El reloj de la pared avanzaba con crueldad. El Dr. Michael Harrison, jefe de cuidados críticos del Hospital St. Mary’s, permanecía inmóvil junto al monitor. Los pitidos se habían vuelto un ritmo funesto, cada uno un recordatorio de que a Emily Carter, de 18 años, se le acababa el tiempo.
Emily llevaba años luchando contra un raro trastorno autoinmunitario: su sistema inmunológico atacaba sus propios órganos. Todos los tratamientos habían fallado y su cuerpo empezaba a apagarse. Su presión arterial estaba peligrosamente baja, su corazón apenas resistía.
“Treinta minutos”, murmuró el Dr. Harrison con gravedad al equipo. “Eso es todo lo que le queda.”
Junto a la cama, Karen Carter, la madre de Emily, aferraba la mano inerte de su hija. Tenía los ojos enrojecidos, el rostro pálido por noches sin dormir. “Por favor, cariño”, susurró. “Aguanta.”
A sus pies yacía Max, un golden retriever de ojos dulces. Estaba con Emily desde que ella tenía seis años. Con el tiempo se había vuelto más que una mascota: era su protector. Ladraba antes de sus convulsiones, se negaba a dormir cuando ella estaba enferma y la consolaba en cada ingreso hospitalario.

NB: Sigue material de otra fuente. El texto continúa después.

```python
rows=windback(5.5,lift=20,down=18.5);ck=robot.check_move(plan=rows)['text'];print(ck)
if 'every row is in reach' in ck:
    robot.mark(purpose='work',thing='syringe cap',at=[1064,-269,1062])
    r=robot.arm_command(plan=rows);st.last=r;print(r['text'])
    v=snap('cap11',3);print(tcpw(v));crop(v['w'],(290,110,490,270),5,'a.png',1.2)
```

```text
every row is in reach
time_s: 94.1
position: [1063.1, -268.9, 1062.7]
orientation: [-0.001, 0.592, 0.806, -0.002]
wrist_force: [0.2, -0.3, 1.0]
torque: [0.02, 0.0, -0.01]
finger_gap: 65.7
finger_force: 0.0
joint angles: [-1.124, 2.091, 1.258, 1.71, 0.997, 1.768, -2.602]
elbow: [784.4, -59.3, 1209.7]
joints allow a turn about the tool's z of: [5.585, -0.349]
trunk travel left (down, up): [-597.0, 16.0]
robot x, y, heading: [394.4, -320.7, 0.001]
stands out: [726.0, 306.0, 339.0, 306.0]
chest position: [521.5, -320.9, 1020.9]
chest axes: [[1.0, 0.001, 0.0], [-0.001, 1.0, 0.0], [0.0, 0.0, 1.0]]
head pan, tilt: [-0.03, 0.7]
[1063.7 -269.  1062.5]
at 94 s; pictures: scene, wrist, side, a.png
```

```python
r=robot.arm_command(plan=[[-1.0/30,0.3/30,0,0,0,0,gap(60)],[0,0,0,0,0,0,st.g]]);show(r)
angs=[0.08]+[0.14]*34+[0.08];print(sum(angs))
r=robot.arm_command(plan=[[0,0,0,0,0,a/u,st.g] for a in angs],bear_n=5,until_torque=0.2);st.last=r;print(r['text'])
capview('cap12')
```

Aquella noche, las normas del hospital se rompieron por compasión. Las enfermeras permitieron que Max se quedara, sabiendo que Emily no llegaría a la mañana.
Los monitores sonaban más despacio… y aún más despacio. La piel de Emily se había vuelto de un pálido fantasmal. Karen sollozaba en silencio. Entonces, algo cambió.
Max alzó de pronto la cabeza, erizó las orejas, como si detectara algo invisible. Saltó a la cama, empujó la mano de Emily y gimoteó suavemente. Las enfermeras fueron a bajarlo, pero el Dr. Harrison levantó la mano. “Esperen.”
El perro comenzó a presionar sus patas sobre el pecho de la chica, rítmico y firme. Las enfermeras ahogaron un grito: parecía, inquietantemente, compresiones torácicas.